Earlier in the week, my oldest son asked if we could go to the moon. I smile tight, wishing I still believed such wild dreams and reality could collide. Today, he's reaching higher, beyond sun, moon, and stars.
With the loss of his "friend" kitten last Thursday, Wyatt has turned to asking if he can go to heaven to "visit Micah." At four and a half, his question actually makes a lot of sense. The only person he really "knows" in heaven is Jesus--and He's alive!
This reaching higher towards God and the heavens resonates in me and my love of architecture in both ancient and modern cultures. From the Mayan pyramid at Chichen Itza to the Sumerian ziggurats to the dome of London's St. Paul's cathedral--these buildings were built with the intent not to literally reach the heavens but to figuratively, metaphorically do so by providing a central place of religious ritual and worship, similar to the way Israel's temple functioned.
Although I've always wondered if those building the Tower of Babel were filled with enough hubris that they actually believed they could construct a tower tall enough to reach God, it seems more likely that their structure was intended to function in the same way as comparable ancient religious structures throughout the world--as a figurative representation of a place where they would be able to reach God.
First, they chose to build their tower on "a plain" (Gen. 11:2), not atop a mountain. Surely, if one literally wanted to touch heaven, he would use the natural heights of creation to give him a good head start. Yet, this group chose not a mountain but a wide expanse of flat land, which hints at the tower's true goal.
They said, "Come, let us build for ourselves a city, and a tower whose top will reach into heaven, and let us make for ourselves a name, otherwise we will be scattered abroad over the face of the whole earth" (v. 4). Considering the location plus this goal statement, it seems they had plans to build a great kingdom in a wide open area of land with one tower standing tall as a religious beacon, drawing to worship all who could see it miles away across that flat plain.

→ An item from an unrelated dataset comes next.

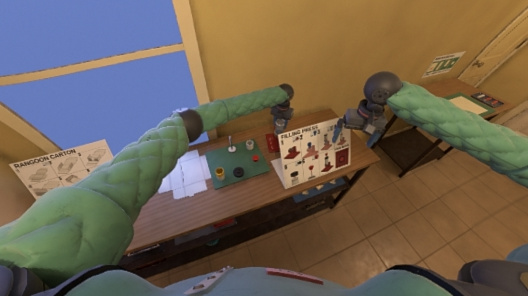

Such a refusal to be scattered by building of a solid, well-rooted kingdom, though, was disobedience, for God had instructed Noah and his sons to "fill the earth" (Gen. 9:1). However, unlike in Noah's day, God didn't just wipe civilization out again for this organized, of-one-mind disobedience. Instead, the trinity's decision to frustrate mankind's work by confusing their language showed mercy.
One very worth your time to read article states, "God frustrated the efforts of the builders at Babel before they reached the point of no return. God thwarted their plans in His benevolent omniscience."

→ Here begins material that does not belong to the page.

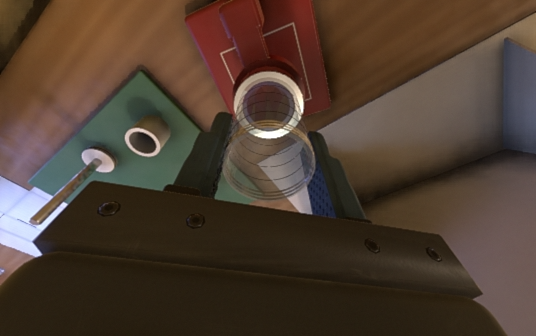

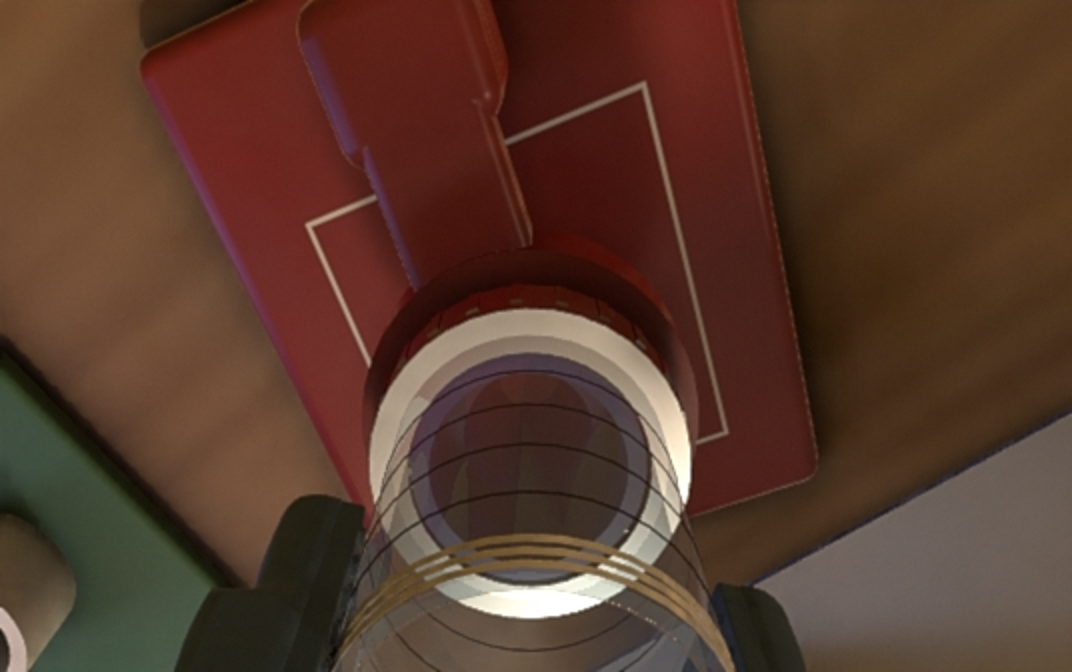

Without God's intervention, as the Lord said, "nothing which they purpose to do will be impossible for them" (Gen. 11:6). With mankind's naturally sinful nature, they were already headed straight down the path that had led God to flood the earth just a few generations ago.

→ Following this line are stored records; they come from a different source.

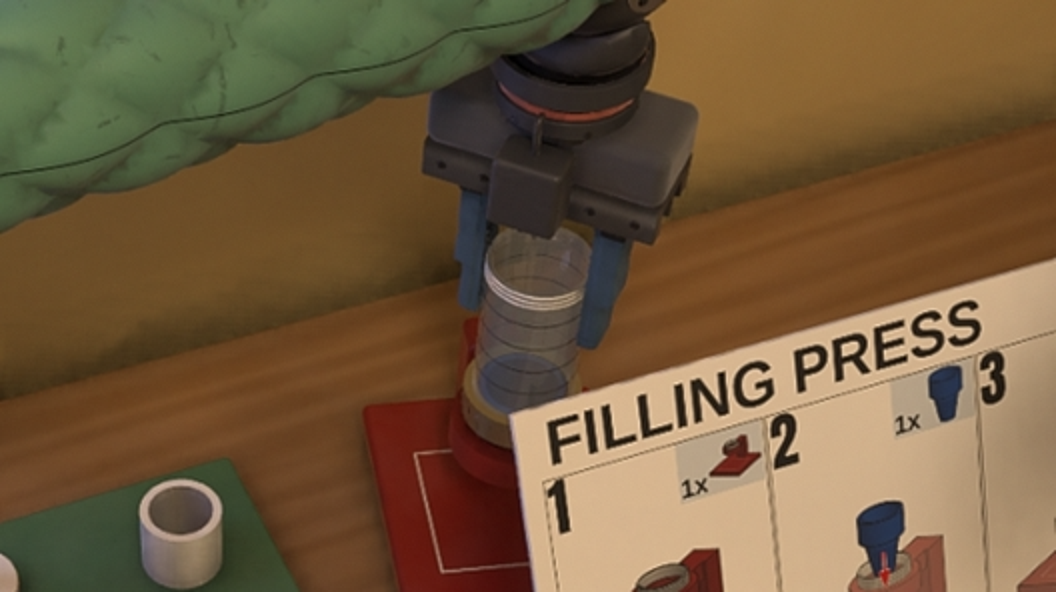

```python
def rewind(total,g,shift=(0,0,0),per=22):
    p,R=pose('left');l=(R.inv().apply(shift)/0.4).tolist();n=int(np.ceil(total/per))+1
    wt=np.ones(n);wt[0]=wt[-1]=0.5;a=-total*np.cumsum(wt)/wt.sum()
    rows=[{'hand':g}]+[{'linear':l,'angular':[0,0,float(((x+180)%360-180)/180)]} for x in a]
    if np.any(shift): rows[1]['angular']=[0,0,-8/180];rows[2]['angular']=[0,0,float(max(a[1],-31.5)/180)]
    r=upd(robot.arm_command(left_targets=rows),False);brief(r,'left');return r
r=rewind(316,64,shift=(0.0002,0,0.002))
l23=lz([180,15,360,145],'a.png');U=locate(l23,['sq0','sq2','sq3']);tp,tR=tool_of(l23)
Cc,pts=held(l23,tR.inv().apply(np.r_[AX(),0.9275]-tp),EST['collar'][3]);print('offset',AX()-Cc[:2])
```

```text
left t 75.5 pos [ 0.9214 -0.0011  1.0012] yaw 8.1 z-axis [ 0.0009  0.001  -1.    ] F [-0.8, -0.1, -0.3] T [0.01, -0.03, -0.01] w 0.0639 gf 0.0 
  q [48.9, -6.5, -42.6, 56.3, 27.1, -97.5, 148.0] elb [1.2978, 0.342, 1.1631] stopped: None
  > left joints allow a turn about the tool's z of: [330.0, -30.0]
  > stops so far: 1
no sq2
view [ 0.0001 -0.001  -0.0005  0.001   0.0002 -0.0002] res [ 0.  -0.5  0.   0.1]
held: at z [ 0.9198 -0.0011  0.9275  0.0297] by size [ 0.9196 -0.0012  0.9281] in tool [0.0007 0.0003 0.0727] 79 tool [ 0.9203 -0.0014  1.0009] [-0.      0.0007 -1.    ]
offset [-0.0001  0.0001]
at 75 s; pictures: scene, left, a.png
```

Ironically, they were already reaching heaven, even if their structure was barely off the ground--reaching it with their disobedience, their sin. And with one language and one mind, they would quickly build a tower of sin so high that God's holiness would be justified in destroying all living beings once again...although not by flood.
I have never before thought of the language barrier as an act of mercy by my God. That language slows worldwide progress, yes. But that it slows the spread of organized sin in rebellion against God, too...it makes sense.
In John's Revelation when he records what is to come concerning Babylon and her final rebellion against God, he says, "for her sins have piled up as high as heaven" (18:5). The Tower of Babel has figuratively continued to be built all these millenia, one sin piled atop another, reaching God.
This time, though, the peoples of the earth have reached the point of no return. This time, there will be no mercy, no thwarting of man's evil intent, no confounding of language. And the result is utter, eternal destruction.
Our vision of a far-away God who is unreachable and out-of-touch is completely flawed. Our prayers, our cries, our sins pile up before Him.
Atop the highest mountain or deep in the valley below--He is near, wanting to offer His mercy and grace to all who will repent and believe in His Son.